Settle will have the opportunity to continue her pursuit of the “mentoring” model. She was recently one of six directors chosen from a highly competitive national search to receive a 2000-2002 NEA/TCG Career Development Program for Directors. The $17,500 fellowship is sponsored by the National Endowment for the Arts and administered by the Theatre Communications Group. Over a period of six months within the next two years, Settle has the option of creating her own work, observing a director’s process, assisting a master director, or experiencing various theatrical projects.

She survived a rigorous six-month application process, which culminated in an interview before a panel of distinguished directors in New York City. Settle recalls how storms prevented her from flying out of O’Hare. The adrenaline kicked in, and she drove non-stop with Thirteenth Tribe ensemble member Anne DeAcetis in torrential rains all the way from Chicago to New York. She arrived one hour before her interview and found herself strangely relaxed.

Some of Settle’s more immediate plans for the fellowship include participation in a Dramaturgy Convention at Los Angeles’ Mark Taper Forum; a visit to Perseverance Theatre in Juneau, Alaska; and possibly assisting director Ping Chong.

“I’m mainly interested in exploring how the actor develops character,” she says. “I come from a very design-centric background. I want to improve my toolbox in terms of choices. I have a tendency to tech from the beginning. I can put bodies in space in a way that’s interesting and poetic. But I’m wondering what I’m cutting off?”

At present, Settle’s mind is on How to Be Sawed in Half, and Thirteenth Tribe’s production of Eugene Ionesco’s Macbett scheduled for November. For How to Be Sawed in Half, Thirteenth Tribe teamed up with a commercial company called Flow Arts. For Settle – who directed a tumultuous South American tour of Grease a few years ago – the merging of a for-profit and non-profit entity may be a new model to follow.

“I’ve worked in so many different environments,” Settle notes. “I also saw the commercial world, which can be very ugly. But I believe there is a way of combining these different types of theatres. The commercial world needs something that’s heavily aesthetically driven. One way that can be achieved is through a partnership with a visionary non-profit theatre.”

The director, who acknowledges that her family experienced financial struggles, prefers dramatic material in which hard-luck characters don’t necessarily win in the end. She is not drawn to Chekhov or upper-class dramas or sentimental works. She often resorts to a physics state of mind.

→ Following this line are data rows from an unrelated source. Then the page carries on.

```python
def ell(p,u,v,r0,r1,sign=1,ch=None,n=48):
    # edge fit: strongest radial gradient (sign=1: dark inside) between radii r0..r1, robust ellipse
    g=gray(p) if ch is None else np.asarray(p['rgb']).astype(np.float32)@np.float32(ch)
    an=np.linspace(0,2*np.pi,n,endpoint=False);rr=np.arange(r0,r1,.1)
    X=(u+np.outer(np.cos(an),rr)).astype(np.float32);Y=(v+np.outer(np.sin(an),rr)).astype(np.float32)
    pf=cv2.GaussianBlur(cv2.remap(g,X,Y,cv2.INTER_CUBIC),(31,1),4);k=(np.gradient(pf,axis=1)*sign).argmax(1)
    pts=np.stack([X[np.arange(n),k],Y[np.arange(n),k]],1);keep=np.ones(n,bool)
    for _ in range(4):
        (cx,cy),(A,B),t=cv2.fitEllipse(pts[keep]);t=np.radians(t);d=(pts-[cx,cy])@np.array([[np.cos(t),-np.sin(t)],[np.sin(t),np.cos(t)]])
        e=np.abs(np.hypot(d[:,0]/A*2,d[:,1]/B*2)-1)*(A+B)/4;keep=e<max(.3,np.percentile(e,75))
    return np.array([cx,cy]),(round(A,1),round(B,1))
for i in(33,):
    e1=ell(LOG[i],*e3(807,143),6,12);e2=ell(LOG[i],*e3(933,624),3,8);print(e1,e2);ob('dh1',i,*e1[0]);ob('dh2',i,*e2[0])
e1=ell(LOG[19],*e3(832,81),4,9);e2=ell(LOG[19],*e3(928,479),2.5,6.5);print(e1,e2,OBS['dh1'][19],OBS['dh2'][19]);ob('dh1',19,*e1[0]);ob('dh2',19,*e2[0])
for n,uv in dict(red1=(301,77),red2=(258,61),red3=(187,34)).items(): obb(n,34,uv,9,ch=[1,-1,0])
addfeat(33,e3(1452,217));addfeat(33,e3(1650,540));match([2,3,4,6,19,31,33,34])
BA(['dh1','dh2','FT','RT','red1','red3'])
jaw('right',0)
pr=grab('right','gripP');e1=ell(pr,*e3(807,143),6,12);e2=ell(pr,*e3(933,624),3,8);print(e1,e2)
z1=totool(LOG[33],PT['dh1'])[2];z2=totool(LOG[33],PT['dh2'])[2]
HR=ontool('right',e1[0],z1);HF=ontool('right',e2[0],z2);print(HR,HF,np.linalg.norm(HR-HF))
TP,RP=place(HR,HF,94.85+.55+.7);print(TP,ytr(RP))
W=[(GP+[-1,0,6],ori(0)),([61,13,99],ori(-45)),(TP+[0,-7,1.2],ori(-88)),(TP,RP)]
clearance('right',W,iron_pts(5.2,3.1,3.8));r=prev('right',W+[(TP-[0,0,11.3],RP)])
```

“When you strip things down,” Settle contends, “we’re very small. This is physics. Senseless things happen and there doesn’t have to be a reason for it. Life is chaotic; it’s not comfortable. I don’t think there are heroes. I think people live incredible lives.

“In life, there’s barely an ending – et alone a happy one. Our experiences are dragged one into the other. My idea of theatre is having the audience take more questions than answers with them.”